Nas últimas décadas, a Esquerda teve vergonha de defender os seus valores. A "terceira via" tem sido um desastre. A social-democracia não pode compactuar com o neoliberalismo. Os seus princípios não devem ser negociáveis, pois sem matriz ideológica resta um taticismo abominável. Abre as portas aos populismos cujo némesis é o alegado sistema, seja lá o que isso significa.
É fácil combater inimigos imaginários porque nunca podem tombar no combate. Assim, esta demagogia insuflada cresce como um cancro no corpo da Democracia. Na verdade, os políticos de Esquerda têm falhado imenso enquanto o desnível de riqueza no mundo assume contornos absurdos. As políticas identitárias, embora importantes, não são suficientes para atrair o eleitorado empobrecido. Porquê? Há uma discriminação mais premente: o fosso entre ricos e pobres. Liberdade sem igualdade de oportunidades não passa de privilégio. A missão política da Esquerda consiste em inverter esta tendência, ou seja, evocar o lado quixotesco do mundo porque sonhar é um direito humano.
Muitas pessoas têm medo do futuro. A extrema-direita compreendeu isto: oferece a ilusão do passado imaginado, mais convidativo do que um futuro imprevisível. Na minha opinião, a Esquerda deve semear a esperança onde reina o medo. Porém, essa esperança só pode brotar da coragem de ouvir os outros, de voltar às origens, de falar sobre a desigualdade independentemente da cor da pele, do género e da etnia.

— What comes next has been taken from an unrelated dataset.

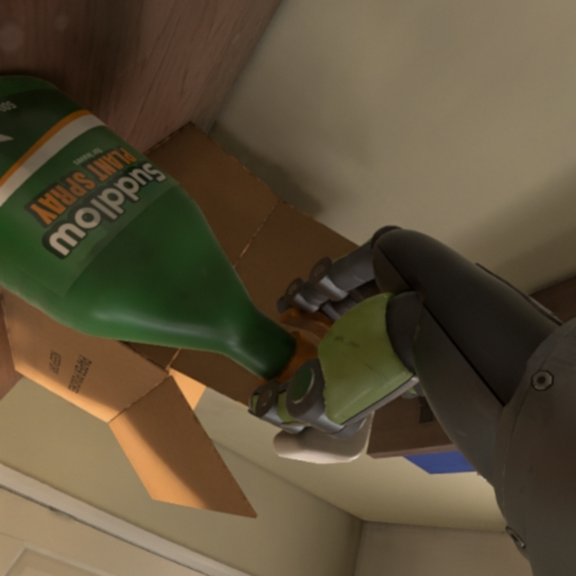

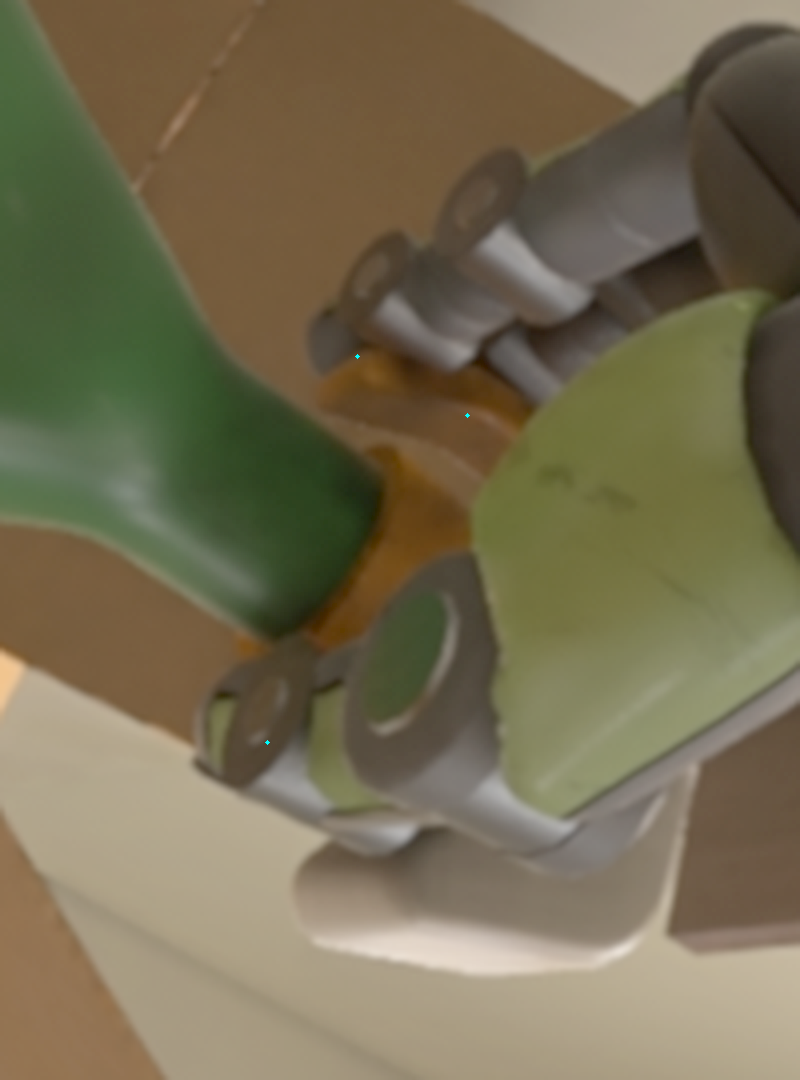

Pobres são pobres. Padecem de violência exacerbada, terrível, tão forte que curva as expectativas. Assim, dividir as vítimas da desigualdade por grupos identitários só favorece a extrema-direita. Evito hierarquizar o sofrimento das vítimas. Quem sofre mais neste campeonato? Os latinos? Os afrodescendentes ou os caucasianos pobres? Recuso esta ideia divisionista, típica do neoliberalismo que coloca toda a responsabilidade no indivíduo quando a sociedade vicia o jogo a favor das elites. Daí a urgência de repensar a política no sentido colectivo, ou seja, de promover a solidariedade e a cooperação.
Desejo uma Esquerda de mangas arregaçadas, corajosa na defesa inalienável da justiça social. A Esquerda defensora da universalidade do acesso à saúde, educação, segurança e cultura; capaz de colocar o capitalismo ao serviço das pessoas em vez do contrário e que recusa o fatalismo, esse destino forjado desde o berço, pois acredita na liberdade humana e das suas instituições democráticas.
Anseio por uma Esquerda que nunca abandona os mais necessitados, os injustiçados e os famintos de esperança, mesmo quando votam noutro partido político. O social-democrata sabe que há algo mais importante do que a derrota ou o triunfo: é a justiça. Nunca deve abdicar deste princípio: todas as pessoas possuem dignidade. Quando foi a última vez que a Esquerda ousou sonhar em conjunto? Não devemos pedir desculpa pela defesa dos oprimidos. É radical? Não mais do que o privilégio conservado por alguns às custas de muitos. A esperança nunca teve cor, género nem etnia. Todas as pessoas merecem liberdade: para ser mais do que estar.
Votariam nesta Esquerda?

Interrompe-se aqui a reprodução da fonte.